Soles y lunas de infancia

¿Qué había más allá del verano? Más allá del verano había otro lejano verano. El verano era la estación esperada: liberaba nuestros pies de los zapatos; vestíamos con pantalón corto ligero cuando nuestros cuerpos eran asexuados: planos y rectos, en donde sólo se marcaban nuestras escuálidas costillas; los días eran interminables, como nuestras energías; el sol caía lento al otro lado de una pared encalada, que se lo tragaba antes que la sierra. En aquella luz imprecisa se hacía presente cierta melancolía, como un pesar ante el fin inexcusable de tan vivificante luz. También venían los primos, aquellos niños de níveos rostros venidos de un remoto lugar llamado Madrid en donde mi tío perdió su nombre.

Las noches de verano eran sillas en las puertas regadas con cubos de agua, para refrescar aquellas calles recién encementadas del calor acumulado durante el día. Un vapor flamígero con olor a alquitrán, a veces casi asfixiante, ascendía hasta colarse por nuestra nariz para convertirse en evocación de infancias, de las torrenciales tormentas de verano, aquellos aguaceros que desbordaban las atarjeas atascadas de lodo, ramas secas y restos de papeles y convertían las calles en violentos riachuelos en busca de su cauce. 

El progreso había traído el encementado y el embaldosado de las aceras, en donde ya no podría crecer la hierba entre sus piedras en primavera. Como una eterna resistencia, aquellas diminutas florecillas siguieron abriéndose paso entre las grietas del cemento y en los ángulos rectos de las paredes. Desde toda la vida, la mía de siete años, aquellas calles habían sido de tierra, que igualmente se regaba para asentar aquel polvo rojo que parecía provenir de El Sahara y que removía las tolvaneras en forma de remolinos locos que nos cegaban los ojos. Polvo que manchaba nuestros pies inquietos y que se molía como harina bajo las pezuñas de las bestias al regreso de las huertas. A los niños nos gustaba acercarnos a esos carros cargados de cebollas, pimientos, pepinos y tomates recién cortados, con su olor a hierba fresca, con su aroma a campo. El celo de los adultos, que nos disuadían de acercarnos demasiado por si alguna mala idea de la bestia nos ponía en peligro de una coz. Nos gustaba ver cómo desuncían al animal del carruaje, de todos esos aperos que llevaba encima, cómo se liberaba de su yugo y se encaminaba, cual perro de Paulov educado por un estímulo, hacía un pequeño abrevadero en donde bebía insaciablemente. Podían apreciarse esas bolas de agua como un bulto recorriendo internamente su cuello alargado. Luego esperaba paciente a que su dueño lo encaminase a su cuadra.

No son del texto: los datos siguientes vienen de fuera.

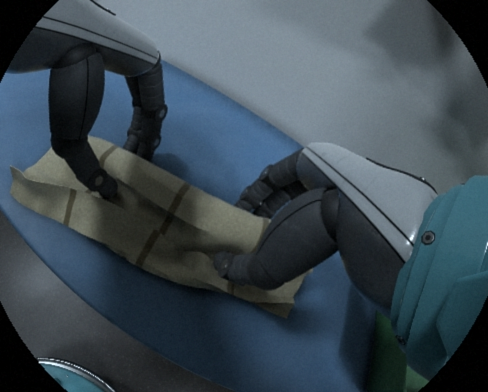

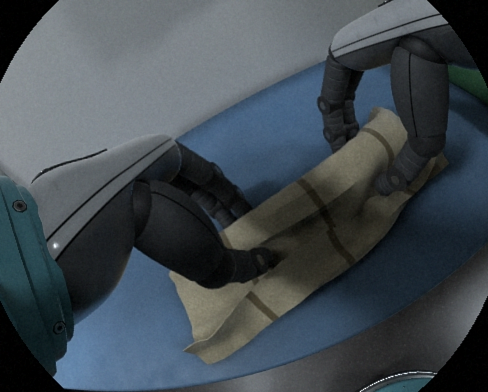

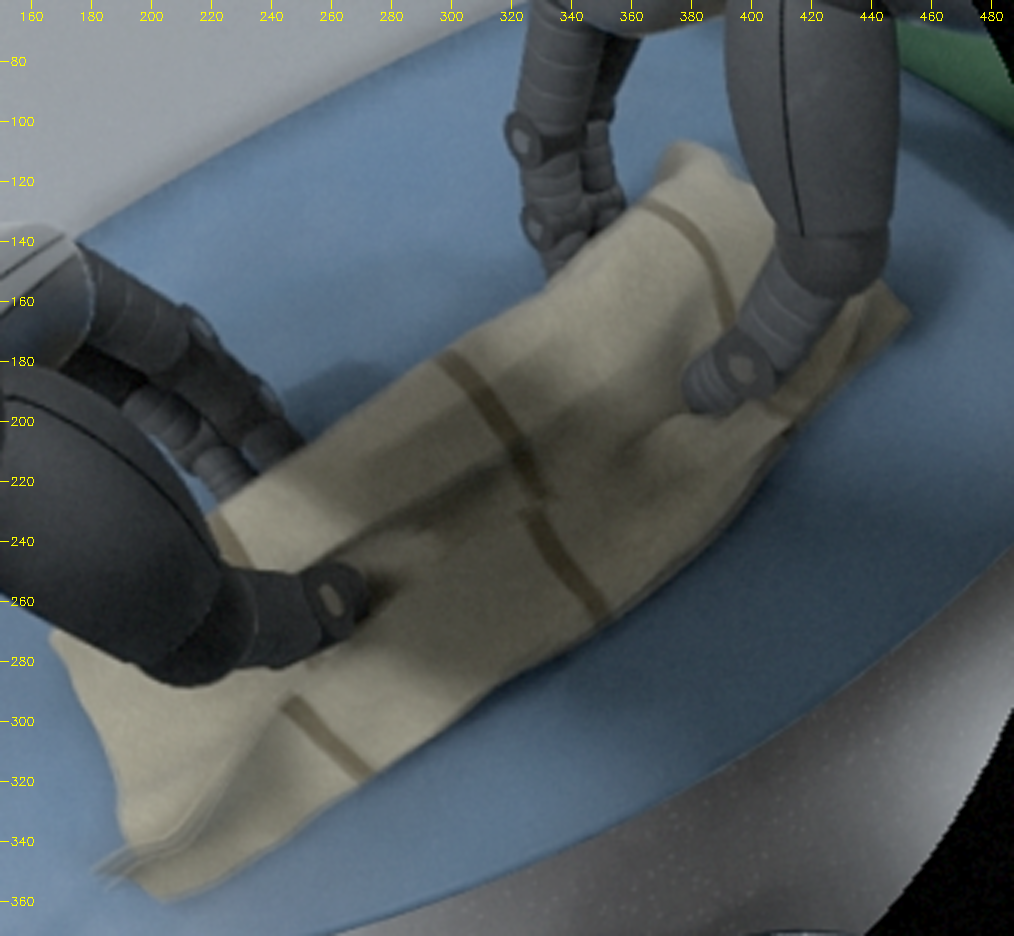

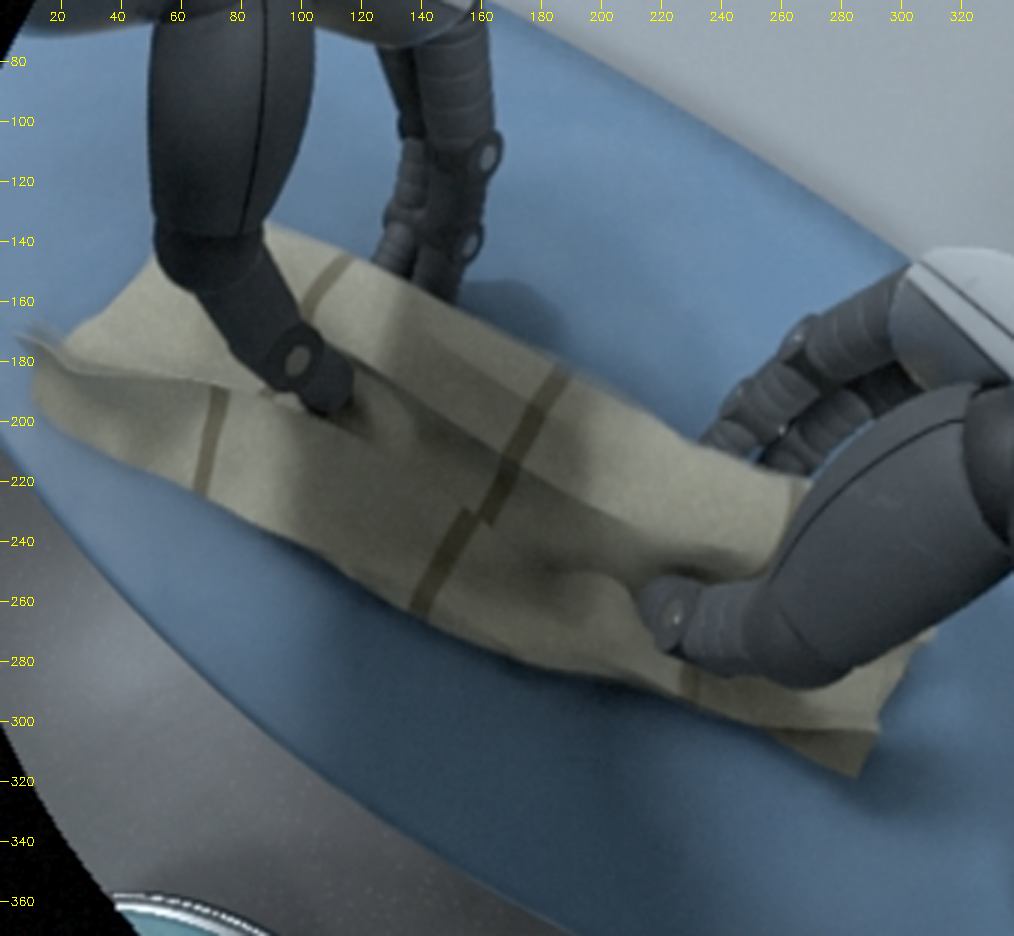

La siesta era aquel momento estrella, de rincones secretos y silenciosos juegos mientras los mayores se amodorraban tras comer. Atravesábamos los patios, veloces, como en misiones secretas, quemándonos las plantas de los pies con el suelo ardiente. Rebuscábamos entre los cajones de los muebles viejos abandonados en los porches, en busca de enseres inútiles que la imaginación convertía en cualquier cosa imprescindible para el juego. El sol, como un enorme melocotón en un cielo azulado y ausente de nubes, convertía el patio encalado en un prodigio de luz en el que pareciese que fuese a tener lugar una fantástica revelación.

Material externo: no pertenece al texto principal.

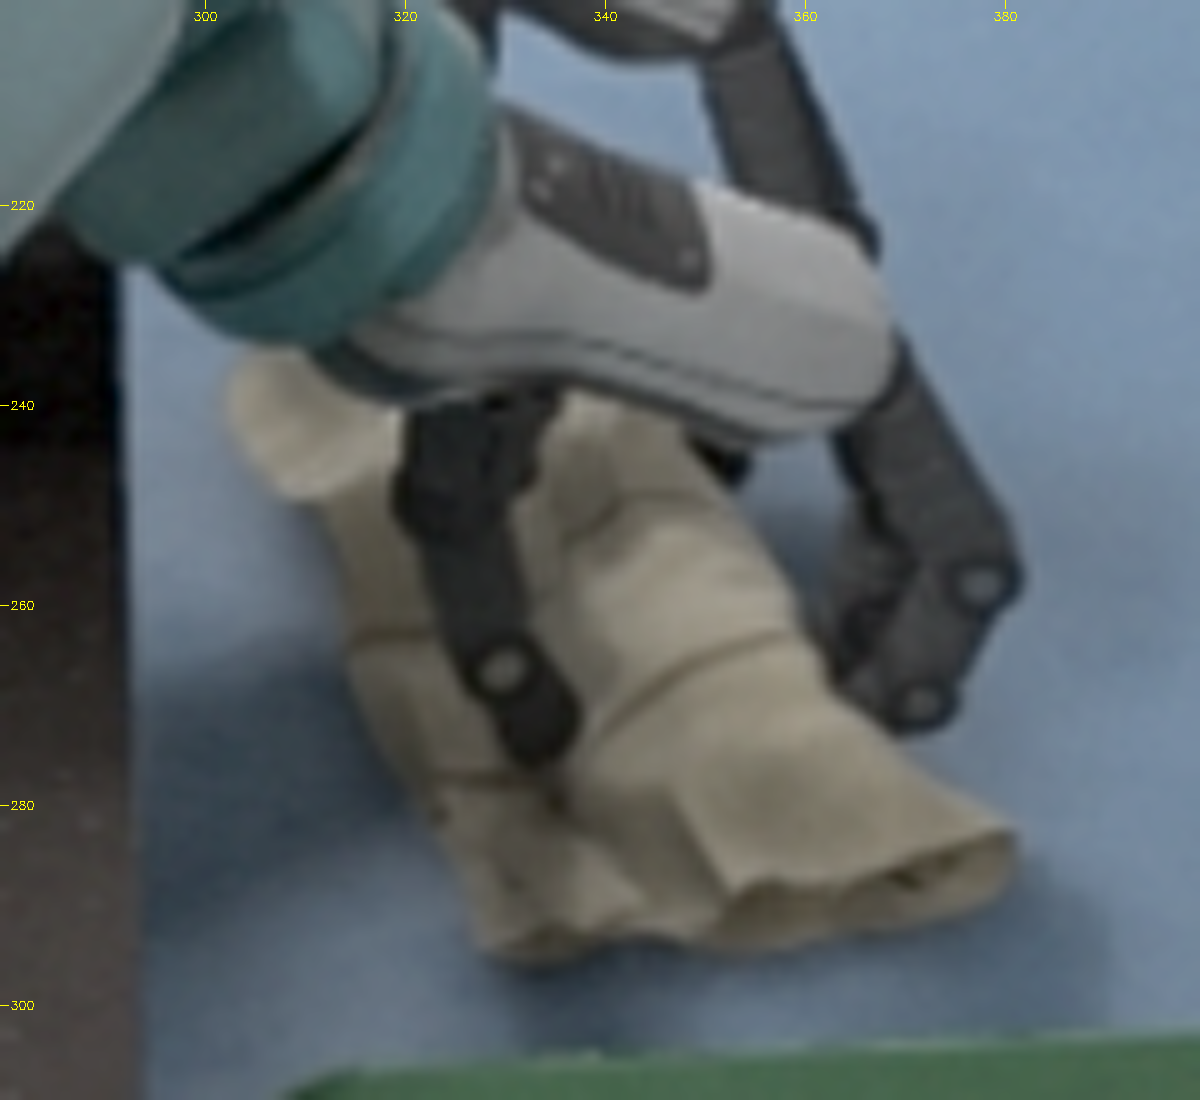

Pero el momento mágico llegó una noche en el que a mi madre se le ocurrió la idea, tras un día de insoportable calor, de subir colchones a la terraza (uno de nuestros rincones de infancia aquella terraza, en donde simulábamos el vuelo de los pájaros) y dormir bajo el cielo estrellado. Los niños acogimos con entusiasmo aquella idea. Sentí aquel cielo infinito, tan distante y lejano, como una bóveda protectora sobre nuestras cabezas. De vez en cuando una estrella se descolgaba del cielo, y mi madre nos invitaba a pensar un deseo. No recuerdo ninguno de los deseos que pudiese pedir entonces, a decir verdad, siempre me he sentido ridícula cerrando los ojos y pidiendo deseos. Creo que mi vida de niña estaba tan colmada que no anhelaba nada diferente a lo que ya tenía, solo quería que no se perdiese nada. Con el tiempo, muchos años después, le di un sentido metafórico a aquellas estrellas muertas, aquellos astros que se apagaban ante nuestros ojos en breves segundos y que allá arriba tardaban años en morir y apagarse definitivamente. Aquellas estrellas no eran otra cosa que esas pérdidas que yo temía, eso que sentimos que se escapa con el tiempo, eso que irremediablemente se va y que alguna vez creímos que sería eterno como aquellas otras estrellas péndulas que no caían. La infancia y su final impreciso, los amigos que se pierden, los amores que dejan de serlo, las oportunidades, aquella opción de vida que pudo ser y no fue (esos trenes a los que nunca te subes o en donde tuviste un pie)...
Recuerdo aquella manera de sobrevenir el sueño, bajo aquel cielo oscuro lleno de puntos de luz, como algo místico.

Hace mucho tiempo, diría siglos, que no experimento aquella liberadora sensación de dormir bajo un cielo de verano y que te despierte la luz del amanecer, ni aquella manera de quedarse dormido contemplando panza arriba las estrellas. Tal vez alguna noche de, aún, un lejano verano...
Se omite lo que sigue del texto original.